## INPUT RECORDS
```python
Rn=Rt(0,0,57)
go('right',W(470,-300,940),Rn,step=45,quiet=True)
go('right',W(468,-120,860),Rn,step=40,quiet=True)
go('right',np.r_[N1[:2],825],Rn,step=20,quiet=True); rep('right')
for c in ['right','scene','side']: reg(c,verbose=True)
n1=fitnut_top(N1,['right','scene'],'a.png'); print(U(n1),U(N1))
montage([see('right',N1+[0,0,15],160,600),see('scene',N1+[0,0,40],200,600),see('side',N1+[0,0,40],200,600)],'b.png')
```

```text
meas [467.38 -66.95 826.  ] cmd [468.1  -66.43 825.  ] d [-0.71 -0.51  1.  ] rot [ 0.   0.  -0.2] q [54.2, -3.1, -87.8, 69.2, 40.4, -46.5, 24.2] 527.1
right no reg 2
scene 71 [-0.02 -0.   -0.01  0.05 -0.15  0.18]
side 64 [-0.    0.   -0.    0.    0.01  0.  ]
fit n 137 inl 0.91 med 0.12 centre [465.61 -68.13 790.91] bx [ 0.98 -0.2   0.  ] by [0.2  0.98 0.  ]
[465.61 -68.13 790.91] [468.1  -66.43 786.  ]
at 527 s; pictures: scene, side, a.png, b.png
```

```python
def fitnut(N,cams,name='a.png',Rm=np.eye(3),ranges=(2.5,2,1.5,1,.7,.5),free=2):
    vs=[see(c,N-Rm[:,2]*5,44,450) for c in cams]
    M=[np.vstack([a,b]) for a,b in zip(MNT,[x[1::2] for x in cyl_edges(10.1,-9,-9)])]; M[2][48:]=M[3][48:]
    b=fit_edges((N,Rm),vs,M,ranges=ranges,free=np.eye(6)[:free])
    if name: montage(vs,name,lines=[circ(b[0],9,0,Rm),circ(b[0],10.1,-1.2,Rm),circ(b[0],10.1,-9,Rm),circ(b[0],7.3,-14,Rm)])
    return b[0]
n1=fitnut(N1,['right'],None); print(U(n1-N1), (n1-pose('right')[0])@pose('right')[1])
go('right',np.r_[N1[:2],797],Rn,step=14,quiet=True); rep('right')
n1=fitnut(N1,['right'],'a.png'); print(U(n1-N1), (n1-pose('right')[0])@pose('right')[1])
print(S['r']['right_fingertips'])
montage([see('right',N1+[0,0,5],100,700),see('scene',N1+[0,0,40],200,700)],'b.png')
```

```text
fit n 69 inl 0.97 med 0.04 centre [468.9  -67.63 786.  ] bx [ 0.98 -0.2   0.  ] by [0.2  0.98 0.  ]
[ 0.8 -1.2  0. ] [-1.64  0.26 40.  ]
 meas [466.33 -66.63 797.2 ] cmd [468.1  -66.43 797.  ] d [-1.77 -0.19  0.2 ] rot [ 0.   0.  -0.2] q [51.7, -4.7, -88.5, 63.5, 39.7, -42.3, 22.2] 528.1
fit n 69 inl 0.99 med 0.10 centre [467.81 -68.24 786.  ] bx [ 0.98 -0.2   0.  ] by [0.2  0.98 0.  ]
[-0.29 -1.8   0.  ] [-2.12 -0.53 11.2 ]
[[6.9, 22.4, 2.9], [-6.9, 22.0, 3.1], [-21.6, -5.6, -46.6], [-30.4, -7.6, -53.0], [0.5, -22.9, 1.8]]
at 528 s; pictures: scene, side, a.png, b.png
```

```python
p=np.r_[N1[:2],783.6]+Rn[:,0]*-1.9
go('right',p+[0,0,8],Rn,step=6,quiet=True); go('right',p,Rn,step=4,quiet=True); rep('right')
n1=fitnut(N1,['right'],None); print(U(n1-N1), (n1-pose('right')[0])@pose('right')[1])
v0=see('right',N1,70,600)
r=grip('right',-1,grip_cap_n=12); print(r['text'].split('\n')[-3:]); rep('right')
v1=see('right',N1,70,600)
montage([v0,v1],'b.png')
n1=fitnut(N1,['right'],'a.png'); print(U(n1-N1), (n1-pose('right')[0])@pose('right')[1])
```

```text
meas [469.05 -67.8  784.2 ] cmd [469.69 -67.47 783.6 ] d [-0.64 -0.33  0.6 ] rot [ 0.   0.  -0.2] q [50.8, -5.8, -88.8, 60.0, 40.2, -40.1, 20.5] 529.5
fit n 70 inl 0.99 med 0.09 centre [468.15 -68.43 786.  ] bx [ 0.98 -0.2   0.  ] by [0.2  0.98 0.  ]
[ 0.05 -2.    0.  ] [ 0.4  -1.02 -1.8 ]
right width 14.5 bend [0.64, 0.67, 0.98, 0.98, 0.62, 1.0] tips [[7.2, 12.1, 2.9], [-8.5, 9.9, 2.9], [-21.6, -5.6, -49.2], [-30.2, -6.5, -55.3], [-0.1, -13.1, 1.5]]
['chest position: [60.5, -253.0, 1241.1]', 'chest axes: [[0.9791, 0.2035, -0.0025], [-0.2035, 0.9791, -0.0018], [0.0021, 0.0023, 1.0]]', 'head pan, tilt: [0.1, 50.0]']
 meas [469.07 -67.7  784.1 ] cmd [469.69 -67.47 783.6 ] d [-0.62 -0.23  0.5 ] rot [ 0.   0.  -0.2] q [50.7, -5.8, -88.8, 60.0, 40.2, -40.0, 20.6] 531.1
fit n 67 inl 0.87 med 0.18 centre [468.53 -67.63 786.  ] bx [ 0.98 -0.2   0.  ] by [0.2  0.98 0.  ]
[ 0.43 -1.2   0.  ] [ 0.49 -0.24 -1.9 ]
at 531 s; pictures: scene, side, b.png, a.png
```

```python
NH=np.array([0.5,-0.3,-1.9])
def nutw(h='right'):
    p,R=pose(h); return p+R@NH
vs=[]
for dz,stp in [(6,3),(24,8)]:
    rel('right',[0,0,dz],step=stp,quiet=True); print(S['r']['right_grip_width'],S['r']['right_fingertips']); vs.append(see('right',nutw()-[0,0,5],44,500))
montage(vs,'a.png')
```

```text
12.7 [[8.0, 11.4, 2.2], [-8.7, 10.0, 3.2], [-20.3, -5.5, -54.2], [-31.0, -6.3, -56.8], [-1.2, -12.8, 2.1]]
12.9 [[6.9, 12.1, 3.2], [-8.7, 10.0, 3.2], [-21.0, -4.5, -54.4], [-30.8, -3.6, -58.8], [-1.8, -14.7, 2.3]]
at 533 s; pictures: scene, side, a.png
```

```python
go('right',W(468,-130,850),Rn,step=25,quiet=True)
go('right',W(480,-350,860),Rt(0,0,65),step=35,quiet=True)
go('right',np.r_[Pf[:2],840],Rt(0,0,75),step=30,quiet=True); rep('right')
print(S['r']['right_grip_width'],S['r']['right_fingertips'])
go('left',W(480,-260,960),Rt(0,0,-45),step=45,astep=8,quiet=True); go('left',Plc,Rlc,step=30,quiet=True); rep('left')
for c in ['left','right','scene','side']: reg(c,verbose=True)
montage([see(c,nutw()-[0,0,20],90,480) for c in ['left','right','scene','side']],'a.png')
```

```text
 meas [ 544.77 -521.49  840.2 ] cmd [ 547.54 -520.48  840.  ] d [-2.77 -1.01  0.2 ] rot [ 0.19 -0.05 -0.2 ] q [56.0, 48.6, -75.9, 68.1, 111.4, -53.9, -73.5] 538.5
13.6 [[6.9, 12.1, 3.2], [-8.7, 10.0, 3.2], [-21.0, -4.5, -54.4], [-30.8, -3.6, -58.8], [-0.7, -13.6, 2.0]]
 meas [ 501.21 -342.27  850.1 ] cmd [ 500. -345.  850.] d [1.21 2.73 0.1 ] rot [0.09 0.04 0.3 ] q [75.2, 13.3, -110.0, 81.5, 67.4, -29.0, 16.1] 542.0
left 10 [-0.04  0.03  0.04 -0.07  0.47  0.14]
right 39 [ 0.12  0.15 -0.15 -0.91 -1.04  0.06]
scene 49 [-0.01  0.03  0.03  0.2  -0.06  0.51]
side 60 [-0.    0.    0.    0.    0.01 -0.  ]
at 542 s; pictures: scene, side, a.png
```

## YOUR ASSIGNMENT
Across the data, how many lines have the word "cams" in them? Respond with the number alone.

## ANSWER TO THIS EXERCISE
2